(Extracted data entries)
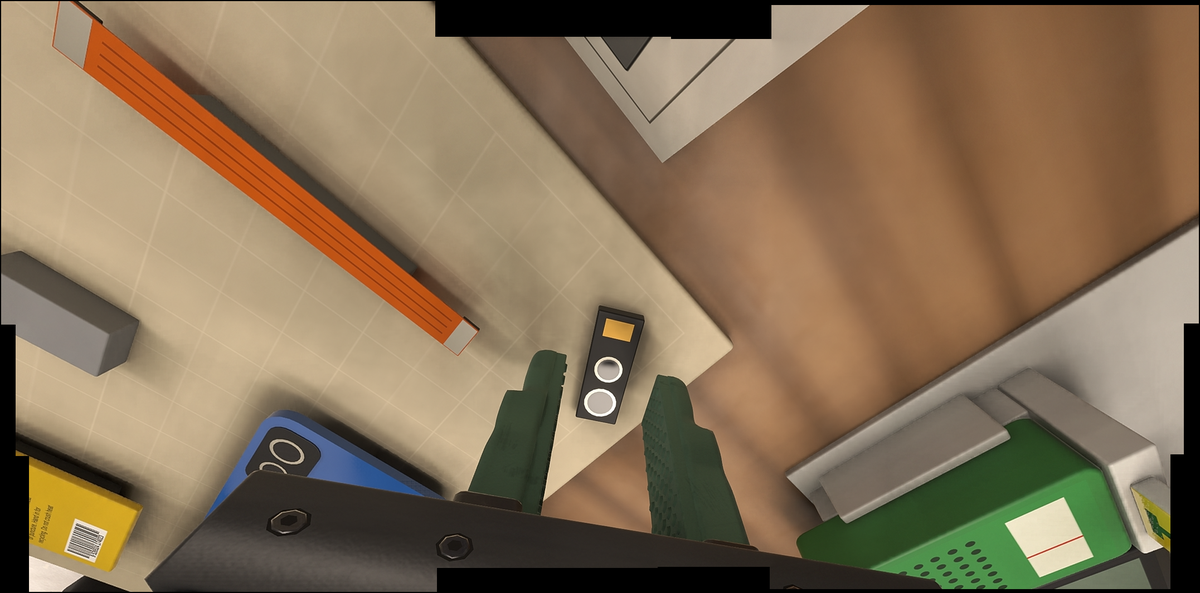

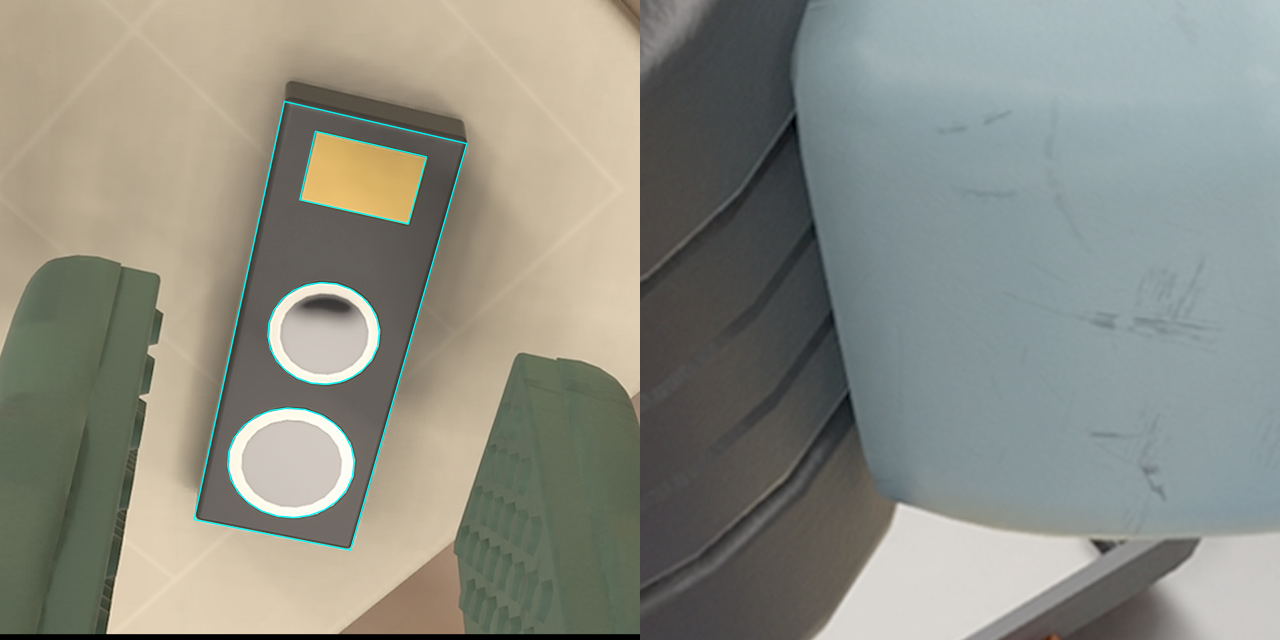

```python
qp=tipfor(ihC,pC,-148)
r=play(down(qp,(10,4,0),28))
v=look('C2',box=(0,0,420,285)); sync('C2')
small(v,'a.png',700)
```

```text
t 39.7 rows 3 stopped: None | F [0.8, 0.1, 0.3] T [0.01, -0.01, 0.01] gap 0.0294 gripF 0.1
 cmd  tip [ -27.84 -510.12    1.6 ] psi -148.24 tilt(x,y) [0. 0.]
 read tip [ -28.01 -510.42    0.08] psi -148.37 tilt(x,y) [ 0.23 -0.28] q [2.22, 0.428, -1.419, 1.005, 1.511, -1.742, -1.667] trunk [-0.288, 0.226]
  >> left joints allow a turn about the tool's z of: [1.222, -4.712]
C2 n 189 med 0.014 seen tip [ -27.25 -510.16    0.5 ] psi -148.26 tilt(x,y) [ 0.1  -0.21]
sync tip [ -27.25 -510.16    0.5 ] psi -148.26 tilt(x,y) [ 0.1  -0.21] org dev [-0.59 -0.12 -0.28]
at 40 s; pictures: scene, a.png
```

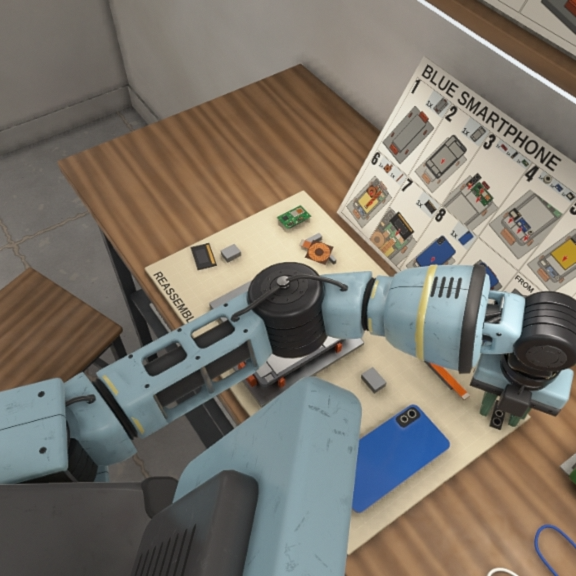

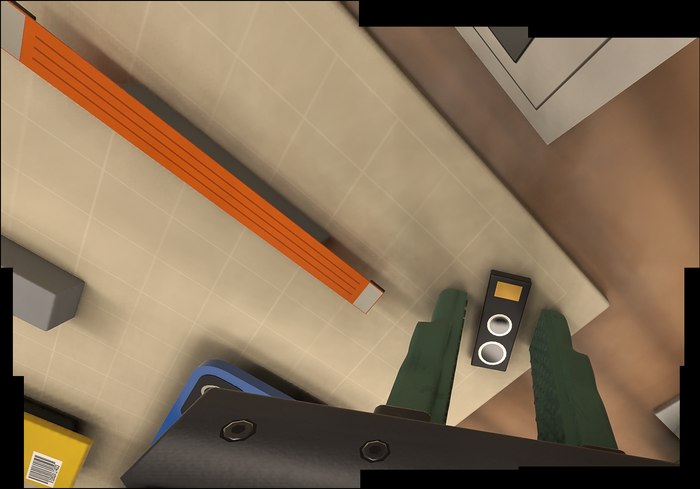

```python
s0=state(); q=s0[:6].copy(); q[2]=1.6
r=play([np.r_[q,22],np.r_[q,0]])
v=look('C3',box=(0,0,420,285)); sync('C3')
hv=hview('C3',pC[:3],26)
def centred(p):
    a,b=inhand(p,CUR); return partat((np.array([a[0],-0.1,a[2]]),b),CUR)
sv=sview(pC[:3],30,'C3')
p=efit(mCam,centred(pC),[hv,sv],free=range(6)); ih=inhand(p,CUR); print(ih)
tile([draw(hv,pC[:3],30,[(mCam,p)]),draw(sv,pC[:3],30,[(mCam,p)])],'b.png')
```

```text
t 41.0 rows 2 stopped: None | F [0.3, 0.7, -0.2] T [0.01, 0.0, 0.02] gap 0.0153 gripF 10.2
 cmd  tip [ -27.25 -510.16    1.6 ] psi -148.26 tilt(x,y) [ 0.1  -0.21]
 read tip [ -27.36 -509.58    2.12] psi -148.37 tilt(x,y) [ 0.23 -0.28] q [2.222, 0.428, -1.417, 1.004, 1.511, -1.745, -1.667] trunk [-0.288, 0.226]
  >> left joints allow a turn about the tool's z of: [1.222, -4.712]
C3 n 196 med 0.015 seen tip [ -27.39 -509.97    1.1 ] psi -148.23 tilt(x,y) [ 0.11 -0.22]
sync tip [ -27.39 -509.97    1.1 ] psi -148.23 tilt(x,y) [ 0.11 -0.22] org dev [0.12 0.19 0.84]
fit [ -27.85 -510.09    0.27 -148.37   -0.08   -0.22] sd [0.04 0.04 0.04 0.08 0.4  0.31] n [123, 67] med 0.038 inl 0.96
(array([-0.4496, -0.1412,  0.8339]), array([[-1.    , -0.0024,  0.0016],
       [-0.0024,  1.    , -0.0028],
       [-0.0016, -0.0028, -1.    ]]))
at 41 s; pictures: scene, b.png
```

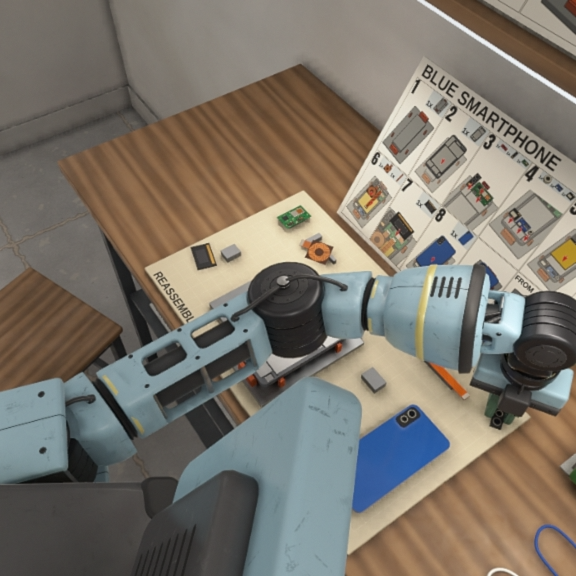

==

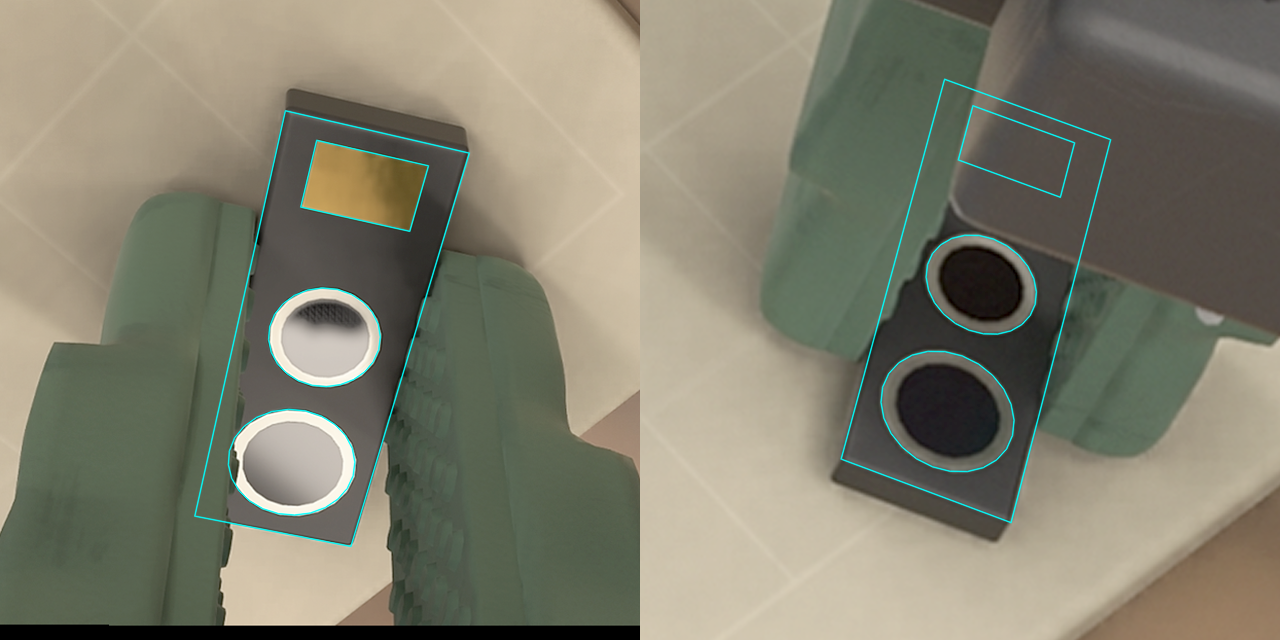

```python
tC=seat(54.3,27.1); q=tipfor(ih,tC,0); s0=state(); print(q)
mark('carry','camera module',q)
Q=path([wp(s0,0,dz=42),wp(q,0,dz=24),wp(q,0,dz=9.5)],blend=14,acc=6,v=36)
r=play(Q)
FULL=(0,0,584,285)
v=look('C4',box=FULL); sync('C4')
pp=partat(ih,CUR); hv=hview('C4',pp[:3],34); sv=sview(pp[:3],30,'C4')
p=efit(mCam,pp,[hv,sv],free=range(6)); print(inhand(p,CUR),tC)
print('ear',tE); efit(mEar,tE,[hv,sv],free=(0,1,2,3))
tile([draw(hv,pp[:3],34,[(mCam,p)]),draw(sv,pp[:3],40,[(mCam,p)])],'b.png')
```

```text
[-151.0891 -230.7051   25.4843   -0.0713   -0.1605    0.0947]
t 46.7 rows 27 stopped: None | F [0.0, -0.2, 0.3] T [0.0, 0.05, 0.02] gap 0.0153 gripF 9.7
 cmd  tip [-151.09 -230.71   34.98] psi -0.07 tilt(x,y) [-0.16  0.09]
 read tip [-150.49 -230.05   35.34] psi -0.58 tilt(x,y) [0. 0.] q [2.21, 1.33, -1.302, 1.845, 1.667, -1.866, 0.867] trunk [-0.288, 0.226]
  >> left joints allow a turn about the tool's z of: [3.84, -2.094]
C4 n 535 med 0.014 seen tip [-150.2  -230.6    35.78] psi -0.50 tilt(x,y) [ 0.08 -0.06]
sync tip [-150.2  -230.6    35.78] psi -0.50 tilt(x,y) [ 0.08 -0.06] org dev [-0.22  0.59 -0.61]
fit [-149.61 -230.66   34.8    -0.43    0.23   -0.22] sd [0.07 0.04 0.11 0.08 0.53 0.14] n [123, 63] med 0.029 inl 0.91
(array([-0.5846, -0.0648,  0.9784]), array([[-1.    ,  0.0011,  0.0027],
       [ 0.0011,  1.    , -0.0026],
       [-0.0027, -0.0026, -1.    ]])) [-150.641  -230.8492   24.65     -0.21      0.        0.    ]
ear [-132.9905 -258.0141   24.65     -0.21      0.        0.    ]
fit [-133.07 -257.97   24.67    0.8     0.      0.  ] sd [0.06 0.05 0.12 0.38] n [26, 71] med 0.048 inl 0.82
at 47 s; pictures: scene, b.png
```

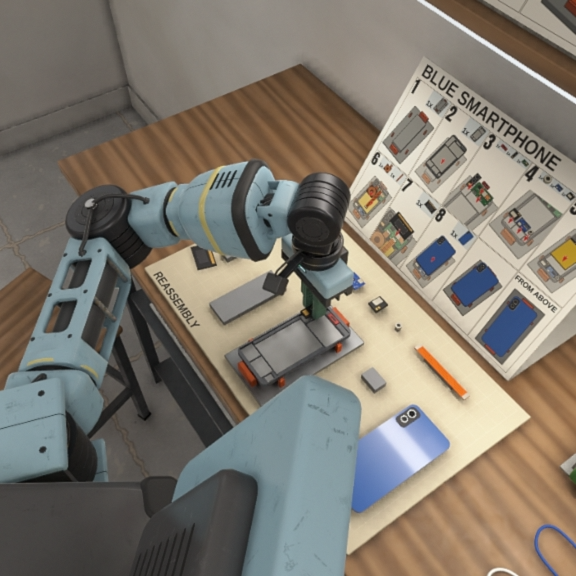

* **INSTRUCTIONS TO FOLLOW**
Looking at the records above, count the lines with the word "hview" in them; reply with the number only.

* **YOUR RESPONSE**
2